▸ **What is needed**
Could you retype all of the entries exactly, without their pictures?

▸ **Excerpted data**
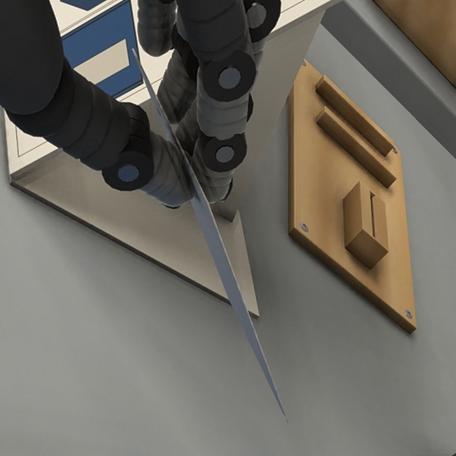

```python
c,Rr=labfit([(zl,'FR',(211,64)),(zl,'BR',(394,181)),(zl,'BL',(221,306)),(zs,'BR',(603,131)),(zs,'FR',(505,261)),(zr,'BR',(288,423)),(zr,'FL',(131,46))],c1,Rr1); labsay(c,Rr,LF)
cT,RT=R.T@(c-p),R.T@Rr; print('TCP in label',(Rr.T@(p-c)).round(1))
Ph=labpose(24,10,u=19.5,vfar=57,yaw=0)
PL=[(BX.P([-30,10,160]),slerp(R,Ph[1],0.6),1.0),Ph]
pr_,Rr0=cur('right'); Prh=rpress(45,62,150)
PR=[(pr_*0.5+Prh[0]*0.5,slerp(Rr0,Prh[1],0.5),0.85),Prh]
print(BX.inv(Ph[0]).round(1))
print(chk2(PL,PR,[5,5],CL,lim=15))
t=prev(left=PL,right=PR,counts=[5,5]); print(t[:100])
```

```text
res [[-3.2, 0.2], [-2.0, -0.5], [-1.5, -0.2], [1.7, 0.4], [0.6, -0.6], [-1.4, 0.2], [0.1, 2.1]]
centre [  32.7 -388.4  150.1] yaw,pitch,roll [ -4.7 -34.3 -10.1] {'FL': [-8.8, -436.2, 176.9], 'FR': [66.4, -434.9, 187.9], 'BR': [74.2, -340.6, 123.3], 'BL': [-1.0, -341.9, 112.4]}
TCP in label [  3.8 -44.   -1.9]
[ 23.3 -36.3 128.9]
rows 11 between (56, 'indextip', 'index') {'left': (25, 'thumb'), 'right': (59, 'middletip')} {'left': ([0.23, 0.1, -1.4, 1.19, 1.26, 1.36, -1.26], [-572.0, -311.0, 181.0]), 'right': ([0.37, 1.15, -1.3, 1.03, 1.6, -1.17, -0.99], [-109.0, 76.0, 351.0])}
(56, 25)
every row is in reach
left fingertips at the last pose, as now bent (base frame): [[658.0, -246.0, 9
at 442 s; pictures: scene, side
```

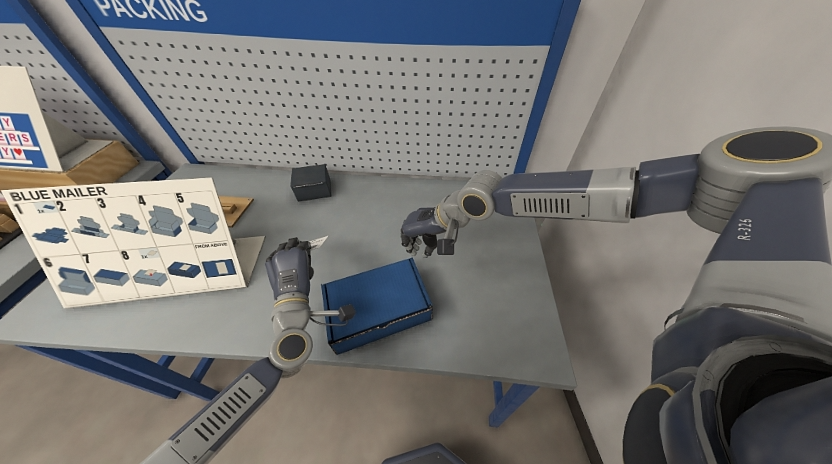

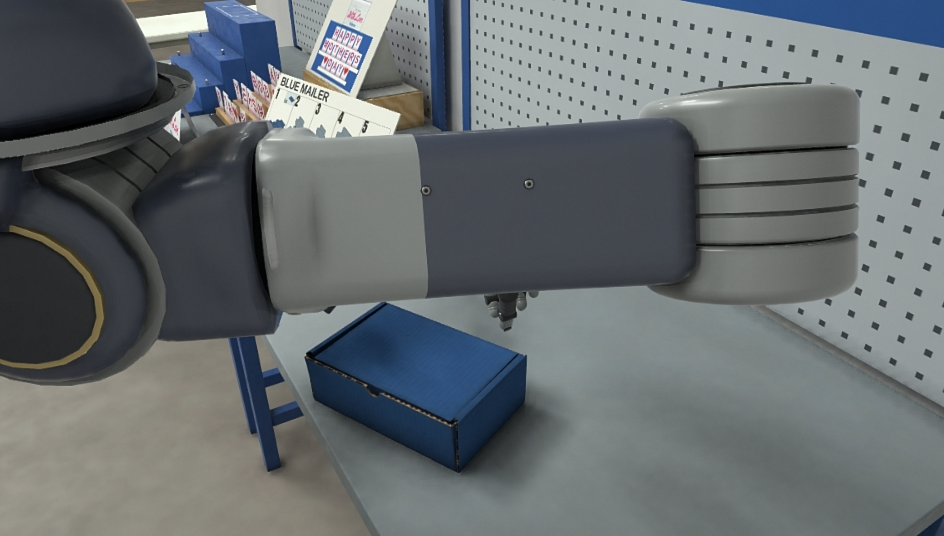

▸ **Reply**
```python
c,Rr=labfit([(zl,'FR',(211,64)),(zl,'BR',(394,181)),(zl,'BL',(221,306)),(zs,'BR',(603,131)),(zs,'FR',(505,261)),(zr,'BR',(288,423)),(zr,'FL',(131,46))],c1,Rr1); labsay(c,Rr,LF)
cT,RT=R.T@(c-p),R.T@Rr; print('TCP in label',(Rr.T@(p-c)).round(1))
Ph=labpose(24,10,u=19.5,vfar=57,yaw=0)
PL=[(BX.P([-30,10,160]),slerp(R,Ph[1],0.6),1.0),Ph]
pr_,Rr0=cur('right'); Prh=rpress(45,62,150)
PR=[(pr_*0.5+Prh[0]*0.5,slerp(Rr0,Prh[1],0.5),0.85),Prh]
print(BX.inv(Ph[0]).round(1))
print(chk2(PL,PR,[5,5],CL,lim=15))
t=prev(left=PL,right=PR,counts=[5,5]); print(t[:100])
```

```text
res [[-3.2, 0.2], [-2.0, -0.5], [-1.5, -0.2], [1.7, 0.4], [0.6, -0.6], [-1.4, 0.2], [0.1, 2.1]]
centre [  32.7 -388.4  150.1] yaw,pitch,roll [ -4.7 -34.3 -10.1] {'FL': [-8.8, -436.2, 176.9], 'FR': [66.4, -434.9, 187.9], 'BR': [74.2, -340.6, 123.3], 'BL': [-1.0, -341.9, 112.4]}
TCP in label [  3.8 -44.   -1.9]
[ 23.3 -36.3 128.9]
rows 11 between (56, 'indextip', 'index') {'left': (25, 'thumb'), 'right': (59, 'middletip')} {'left': ([0.23, 0.1, -1.4, 1.19, 1.26, 1.36, -1.26], [-572.0, -311.0, 181.0]), 'right': ([0.37, 1.15, -1.3, 1.03, 1.6, -1.17, -0.99], [-109.0, 76.0, 351.0])}
(56, 25)
every row is in reach
left fingertips at the last pose, as now bent (base frame): [[658.0, -246.0, 9
at 442 s; pictures: scene, side
```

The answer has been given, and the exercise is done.